Wolf gespot in Brussel
In Brussel opent eind oktober Wolf, de grootste foodmarket van het land. In de vroegere hoofdzetel van de ASLK op de Wolvengracht komt op 2650 vierkante meter een foodmarket met zestien foodstands, een microbrouwerij, een fairtrade chocolaterie en een bioversmarkt. “Je vindt er geen voorverpakte producten. Bovendien kunnen we aantrekkelijke prijzen garanderen, aangezien alles rechtstreeks wordt aangevoerd zonder tussenpersonen”, vertelt mede-initiatiefnemer Thierry Goor. “Wereldwijd hebben we de afgelopen twee jaar foodmarkets bezocht en ik kan u verzekeren dat Wolf iets unieks wordt, met tegelijk wereldse en Brusselse invloeden. Dat heeft onder meer te maken met het design van Lionel Jadot die erover waakt dat het DNA van het vroegere bankgebouw bewaard blijft.”
Voor Wolf zocht Goor de voorbije twee jaar naar partners. Hij slaagde erin Brusselse ondernemers en foodies samen te brengen, onder meer Paul en Michel Haelterman van de drankenhandel HLS en Pascal van Hamme van het cateringbedrijf Choux de Bruxelles.
“In een microbrouwerij zullen we alle biertjes brouwen van korrel tot borrel, tot 750 hectoliter per jaar. Dat moet volstaan om de dorst te lessen van de 750 gasten die tegelijk aanwezig kunnen zijn, 365 dagen per jaar”, gaat Sebastiaan Van de Voorde van HLS voort. “Naast authenticiteit besteden we veel aandacht aan digitalisering.

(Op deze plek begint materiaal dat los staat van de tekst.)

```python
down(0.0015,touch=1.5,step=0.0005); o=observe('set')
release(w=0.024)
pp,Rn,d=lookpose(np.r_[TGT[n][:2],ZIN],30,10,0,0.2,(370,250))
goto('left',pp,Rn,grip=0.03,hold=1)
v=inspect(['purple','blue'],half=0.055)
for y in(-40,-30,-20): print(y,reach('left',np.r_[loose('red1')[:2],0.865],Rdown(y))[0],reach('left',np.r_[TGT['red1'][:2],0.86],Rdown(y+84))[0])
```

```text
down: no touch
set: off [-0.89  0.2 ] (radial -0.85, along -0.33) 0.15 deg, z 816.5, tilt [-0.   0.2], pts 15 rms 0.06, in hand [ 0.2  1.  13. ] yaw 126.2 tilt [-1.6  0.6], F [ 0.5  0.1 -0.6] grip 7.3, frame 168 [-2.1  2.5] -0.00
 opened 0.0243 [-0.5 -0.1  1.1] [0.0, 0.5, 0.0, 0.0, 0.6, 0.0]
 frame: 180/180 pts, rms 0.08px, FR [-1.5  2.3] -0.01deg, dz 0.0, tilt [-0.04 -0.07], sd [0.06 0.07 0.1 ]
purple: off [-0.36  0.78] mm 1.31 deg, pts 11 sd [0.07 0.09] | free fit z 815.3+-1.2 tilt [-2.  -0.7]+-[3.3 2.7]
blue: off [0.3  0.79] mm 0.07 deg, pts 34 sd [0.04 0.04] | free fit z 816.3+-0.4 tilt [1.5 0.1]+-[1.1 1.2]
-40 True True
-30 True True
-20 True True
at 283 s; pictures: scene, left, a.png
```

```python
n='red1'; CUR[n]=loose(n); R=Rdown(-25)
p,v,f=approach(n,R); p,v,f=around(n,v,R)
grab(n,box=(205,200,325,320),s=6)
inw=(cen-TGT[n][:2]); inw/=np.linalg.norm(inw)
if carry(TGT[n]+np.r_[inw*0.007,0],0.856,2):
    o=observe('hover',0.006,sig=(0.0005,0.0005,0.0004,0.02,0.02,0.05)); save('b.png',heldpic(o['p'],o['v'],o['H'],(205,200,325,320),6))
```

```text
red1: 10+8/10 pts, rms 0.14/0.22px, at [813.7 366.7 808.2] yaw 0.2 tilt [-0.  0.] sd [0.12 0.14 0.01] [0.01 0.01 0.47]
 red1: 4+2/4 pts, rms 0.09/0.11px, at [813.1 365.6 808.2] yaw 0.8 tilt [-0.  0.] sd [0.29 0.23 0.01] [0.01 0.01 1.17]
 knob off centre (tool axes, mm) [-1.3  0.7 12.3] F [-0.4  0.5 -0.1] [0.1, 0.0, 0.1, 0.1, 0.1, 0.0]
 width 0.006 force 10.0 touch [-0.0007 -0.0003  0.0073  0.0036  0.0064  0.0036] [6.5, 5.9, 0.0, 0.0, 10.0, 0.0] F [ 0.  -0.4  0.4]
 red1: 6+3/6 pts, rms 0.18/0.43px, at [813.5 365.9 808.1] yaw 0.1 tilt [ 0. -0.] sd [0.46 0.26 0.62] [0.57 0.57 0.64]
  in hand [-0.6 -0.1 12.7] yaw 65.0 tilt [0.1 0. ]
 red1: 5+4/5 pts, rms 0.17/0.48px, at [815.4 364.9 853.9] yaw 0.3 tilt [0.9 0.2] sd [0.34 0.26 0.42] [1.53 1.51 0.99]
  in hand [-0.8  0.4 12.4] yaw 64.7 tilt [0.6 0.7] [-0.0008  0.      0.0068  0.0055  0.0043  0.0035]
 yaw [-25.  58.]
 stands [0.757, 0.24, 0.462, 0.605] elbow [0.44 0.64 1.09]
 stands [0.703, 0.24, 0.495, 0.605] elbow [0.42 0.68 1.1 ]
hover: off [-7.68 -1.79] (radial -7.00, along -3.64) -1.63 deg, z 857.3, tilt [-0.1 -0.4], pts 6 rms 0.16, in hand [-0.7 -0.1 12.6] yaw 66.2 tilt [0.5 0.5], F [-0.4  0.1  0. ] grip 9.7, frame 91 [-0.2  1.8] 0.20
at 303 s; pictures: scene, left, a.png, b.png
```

Met een app kan je eten bestellen vanaf jouw tafel bij verschillende foodstands. Dat zal ook lukken vanuit de kantoren in de buurt. Bovendien ontwikkelen we een eigen leveringsdienst, genre Deliveroo, maar dan wel met een fatsoenlijke verloning voor de bikers. ”
Volgens Van de Voorde zijn foodmarkets een interessant horecaconcept. “Het schaalvoordeel levert een kostenbesparing op, zeker voor personeelskosten, een groot probleem in ons land. In een foodmarket heb je geen bediening, en afruimen gebeurt aan de bar. Daardoor moet je maar een of twee personeelsleden in de stand zetten. In een gewoon restaurant is dat onhaalbaar. Toch is een foodmarket geen gegarandeerd succes. Je moet echt op een goede locatie zitten, het concept moet kloppen en het management moet voldoende professioneel zijn.”